The variants of tag have descended to us and are played to-day, just as they were played when Boston and New York streets were lanes and cowpaths. The pretty game, "I catch you without green," mentioned by Rabelais, is well known in the Carolinas, whither it was carried by French Huguenot immigrants, who retained many of their home customs as well as their language for so long a time. Stone-tag and wood-tag took the place in America of the tag on iron of Elizabeth's day. Squat-tag and cross-tag have their times and seasons, and in Philadelphia tell-tag is also played. Pickadill is a winter sport, a tag played in the snow. Another tag game known as poison, or stone-poison, is where the player is tagged if he steps off stones. The little books on etiquette so frequently read in the seventeenth century, and quoted in other pages of this book, have this severe injunction, "Tread not pomposely on pebblestones for it is the art of a fool." A man who was not a fool, one Dr. Samuel Johnson, was swayed in his walk by similar notions.

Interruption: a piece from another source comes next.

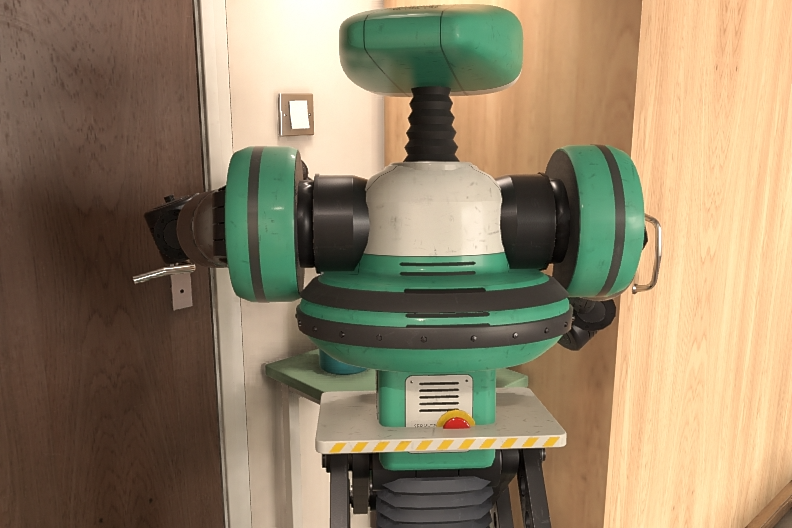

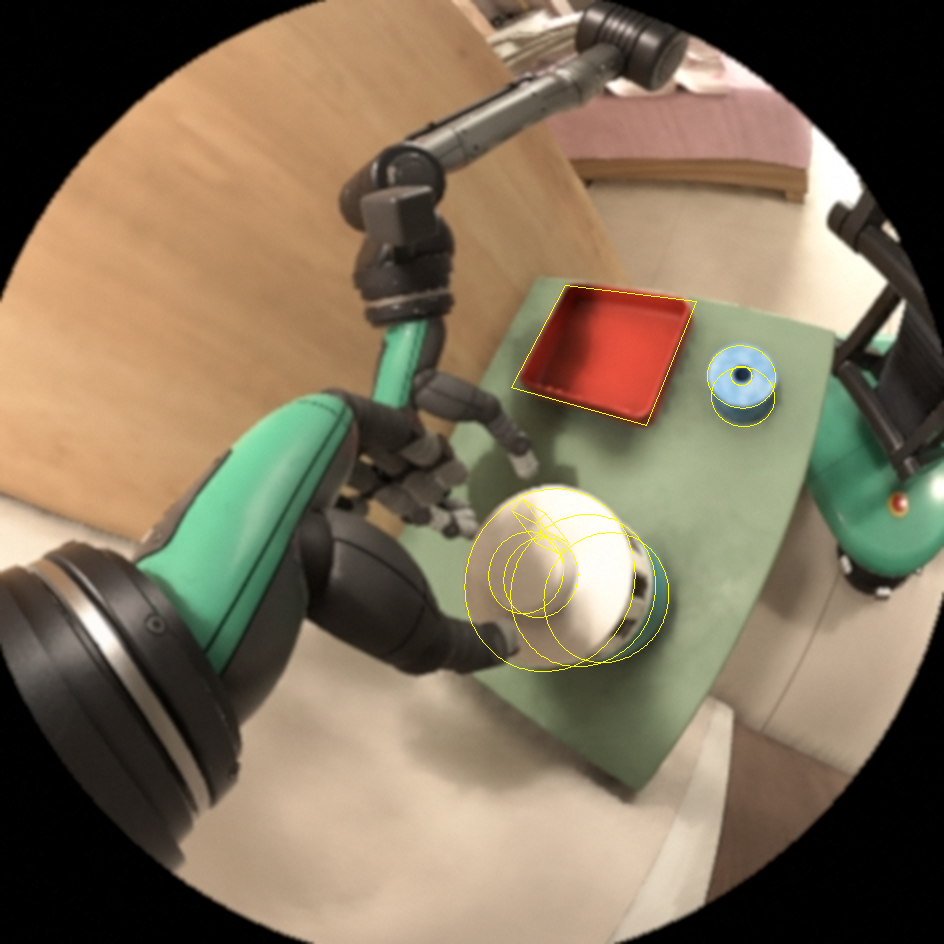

"Scotch Hoppers," from Juvenile Games for the Four Seasons
Honey pots still is played by American children. Halliwell says the "honey pot" was a boy rolled up in a certain stiff position. I have seen it played by two girls carrying a third in a "chair" made by crossing hands. In a popular little book of the last century called Juvenile Pastimes, or Sports for Four Seasons, the illustration shows girls playing it. The explanatory verse reads:—
"Carry your Honey pot safe and sound
Or it will fall upon the Ground."
A truly historic game taught by children to each other, is what is called cats-cradle or cratch-cradle. One player stretches a length of looped cords over the extended fingers of both hands in a symmetrical form. The second player inserts the fingers and removes the cord without dropping the loops in a way to produce another figure. These various figures had childish titles. If Hone's derivation of the game and its meaning is true, cratch-cradle is the correct name. A cratch was a grated crib or manger. The adjustment of threads purported to represent the manger or cradle wherein the infant Saviour was laid by his Virgin Mother. As little girls "take off" the cradle they say, "criss-cross, criss-cross." This like the criss-cross row in the hornbook was originally Christ's cross.